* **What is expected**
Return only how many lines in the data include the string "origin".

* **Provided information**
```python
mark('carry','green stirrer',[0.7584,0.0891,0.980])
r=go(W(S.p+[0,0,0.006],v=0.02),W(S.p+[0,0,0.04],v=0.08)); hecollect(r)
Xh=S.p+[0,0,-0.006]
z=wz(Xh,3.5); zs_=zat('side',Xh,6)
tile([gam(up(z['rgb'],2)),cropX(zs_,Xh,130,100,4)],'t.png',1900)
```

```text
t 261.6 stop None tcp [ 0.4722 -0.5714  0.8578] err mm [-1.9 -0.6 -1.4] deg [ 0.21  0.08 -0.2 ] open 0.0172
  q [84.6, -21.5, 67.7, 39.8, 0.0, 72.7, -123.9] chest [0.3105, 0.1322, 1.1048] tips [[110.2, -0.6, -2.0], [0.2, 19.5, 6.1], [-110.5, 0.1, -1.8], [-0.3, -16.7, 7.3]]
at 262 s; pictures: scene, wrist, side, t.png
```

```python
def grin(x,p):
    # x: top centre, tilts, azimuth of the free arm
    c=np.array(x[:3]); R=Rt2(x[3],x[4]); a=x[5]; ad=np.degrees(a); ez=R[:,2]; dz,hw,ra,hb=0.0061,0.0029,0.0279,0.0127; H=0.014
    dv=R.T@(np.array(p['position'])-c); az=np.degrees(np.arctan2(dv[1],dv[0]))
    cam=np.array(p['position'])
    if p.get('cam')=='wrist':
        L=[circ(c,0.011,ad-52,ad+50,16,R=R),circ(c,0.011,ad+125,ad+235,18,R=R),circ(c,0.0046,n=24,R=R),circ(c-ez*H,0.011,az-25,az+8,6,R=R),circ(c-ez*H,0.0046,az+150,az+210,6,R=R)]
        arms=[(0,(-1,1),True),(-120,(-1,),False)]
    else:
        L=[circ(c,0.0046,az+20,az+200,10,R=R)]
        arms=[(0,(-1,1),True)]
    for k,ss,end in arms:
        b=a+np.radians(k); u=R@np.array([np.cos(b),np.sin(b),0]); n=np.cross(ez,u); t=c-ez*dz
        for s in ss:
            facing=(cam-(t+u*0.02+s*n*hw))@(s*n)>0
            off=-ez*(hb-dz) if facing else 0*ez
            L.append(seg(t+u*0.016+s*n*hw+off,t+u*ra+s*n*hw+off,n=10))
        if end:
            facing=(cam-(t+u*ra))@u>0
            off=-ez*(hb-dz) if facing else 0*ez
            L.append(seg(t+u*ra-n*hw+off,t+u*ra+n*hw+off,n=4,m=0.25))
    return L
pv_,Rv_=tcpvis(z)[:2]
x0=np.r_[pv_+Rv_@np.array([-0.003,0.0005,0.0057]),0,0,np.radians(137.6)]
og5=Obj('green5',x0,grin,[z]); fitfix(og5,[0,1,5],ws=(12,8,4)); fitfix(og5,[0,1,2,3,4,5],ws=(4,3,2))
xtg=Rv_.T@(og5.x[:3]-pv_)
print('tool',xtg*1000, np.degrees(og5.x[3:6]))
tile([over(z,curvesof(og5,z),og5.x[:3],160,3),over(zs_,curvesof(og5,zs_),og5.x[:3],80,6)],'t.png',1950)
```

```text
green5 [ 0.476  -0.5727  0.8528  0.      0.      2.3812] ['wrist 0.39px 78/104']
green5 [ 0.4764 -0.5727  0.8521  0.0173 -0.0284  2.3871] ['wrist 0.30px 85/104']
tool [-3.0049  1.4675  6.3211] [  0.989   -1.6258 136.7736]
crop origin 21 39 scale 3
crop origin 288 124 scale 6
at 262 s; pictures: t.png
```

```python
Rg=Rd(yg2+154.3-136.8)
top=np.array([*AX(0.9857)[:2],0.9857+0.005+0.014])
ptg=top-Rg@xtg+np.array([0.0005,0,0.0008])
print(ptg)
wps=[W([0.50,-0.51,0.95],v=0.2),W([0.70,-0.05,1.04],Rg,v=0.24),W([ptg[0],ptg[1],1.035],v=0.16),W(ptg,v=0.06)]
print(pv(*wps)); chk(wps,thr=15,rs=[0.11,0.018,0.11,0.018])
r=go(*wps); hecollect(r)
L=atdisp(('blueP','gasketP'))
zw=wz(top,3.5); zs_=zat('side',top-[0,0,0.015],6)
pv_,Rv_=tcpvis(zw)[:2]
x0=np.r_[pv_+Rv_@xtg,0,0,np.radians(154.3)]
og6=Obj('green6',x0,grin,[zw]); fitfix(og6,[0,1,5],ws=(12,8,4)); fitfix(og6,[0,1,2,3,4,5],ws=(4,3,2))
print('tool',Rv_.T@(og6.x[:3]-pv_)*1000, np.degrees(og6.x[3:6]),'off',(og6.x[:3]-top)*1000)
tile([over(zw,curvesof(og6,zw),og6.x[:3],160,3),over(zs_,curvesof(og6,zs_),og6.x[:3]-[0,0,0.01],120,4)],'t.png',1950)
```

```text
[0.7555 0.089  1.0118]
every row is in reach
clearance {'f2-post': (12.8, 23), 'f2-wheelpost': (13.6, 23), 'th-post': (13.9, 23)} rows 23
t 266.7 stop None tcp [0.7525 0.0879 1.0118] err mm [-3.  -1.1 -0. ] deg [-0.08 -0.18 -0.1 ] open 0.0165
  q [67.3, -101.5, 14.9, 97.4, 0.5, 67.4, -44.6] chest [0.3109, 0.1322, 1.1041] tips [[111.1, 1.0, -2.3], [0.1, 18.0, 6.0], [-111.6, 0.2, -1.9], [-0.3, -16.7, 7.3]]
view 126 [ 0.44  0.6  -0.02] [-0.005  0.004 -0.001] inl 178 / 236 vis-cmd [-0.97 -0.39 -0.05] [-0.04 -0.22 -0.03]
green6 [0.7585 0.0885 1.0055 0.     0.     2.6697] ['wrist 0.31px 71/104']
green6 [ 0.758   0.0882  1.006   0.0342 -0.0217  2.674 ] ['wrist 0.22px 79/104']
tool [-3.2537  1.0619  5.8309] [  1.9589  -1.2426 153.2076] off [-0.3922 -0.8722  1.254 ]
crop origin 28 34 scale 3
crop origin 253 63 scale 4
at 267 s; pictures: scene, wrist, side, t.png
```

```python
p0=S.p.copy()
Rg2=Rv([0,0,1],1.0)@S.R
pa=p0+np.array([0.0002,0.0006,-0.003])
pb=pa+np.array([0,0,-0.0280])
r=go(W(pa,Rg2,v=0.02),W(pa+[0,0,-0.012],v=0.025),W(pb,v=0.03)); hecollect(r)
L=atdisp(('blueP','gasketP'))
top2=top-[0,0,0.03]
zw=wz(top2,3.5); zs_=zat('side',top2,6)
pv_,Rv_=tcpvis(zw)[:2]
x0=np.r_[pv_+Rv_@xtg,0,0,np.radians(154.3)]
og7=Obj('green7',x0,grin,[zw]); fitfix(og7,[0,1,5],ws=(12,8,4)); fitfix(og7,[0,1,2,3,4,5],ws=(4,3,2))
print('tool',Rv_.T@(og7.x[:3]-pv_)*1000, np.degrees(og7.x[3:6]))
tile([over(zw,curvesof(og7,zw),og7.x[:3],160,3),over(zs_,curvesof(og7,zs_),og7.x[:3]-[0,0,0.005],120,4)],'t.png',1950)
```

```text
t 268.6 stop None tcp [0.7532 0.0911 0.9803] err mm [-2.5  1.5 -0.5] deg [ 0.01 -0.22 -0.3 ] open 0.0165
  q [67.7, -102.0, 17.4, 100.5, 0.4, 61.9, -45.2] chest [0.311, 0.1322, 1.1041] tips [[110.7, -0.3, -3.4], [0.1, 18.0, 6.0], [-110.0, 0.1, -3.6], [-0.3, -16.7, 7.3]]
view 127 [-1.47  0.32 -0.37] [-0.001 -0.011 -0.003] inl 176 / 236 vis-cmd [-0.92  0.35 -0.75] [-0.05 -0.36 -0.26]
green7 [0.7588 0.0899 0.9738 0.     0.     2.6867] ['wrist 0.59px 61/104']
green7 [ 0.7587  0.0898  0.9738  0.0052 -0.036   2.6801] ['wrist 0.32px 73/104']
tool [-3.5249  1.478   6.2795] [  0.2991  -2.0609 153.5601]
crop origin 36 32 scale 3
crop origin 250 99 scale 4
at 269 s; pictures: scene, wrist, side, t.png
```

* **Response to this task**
6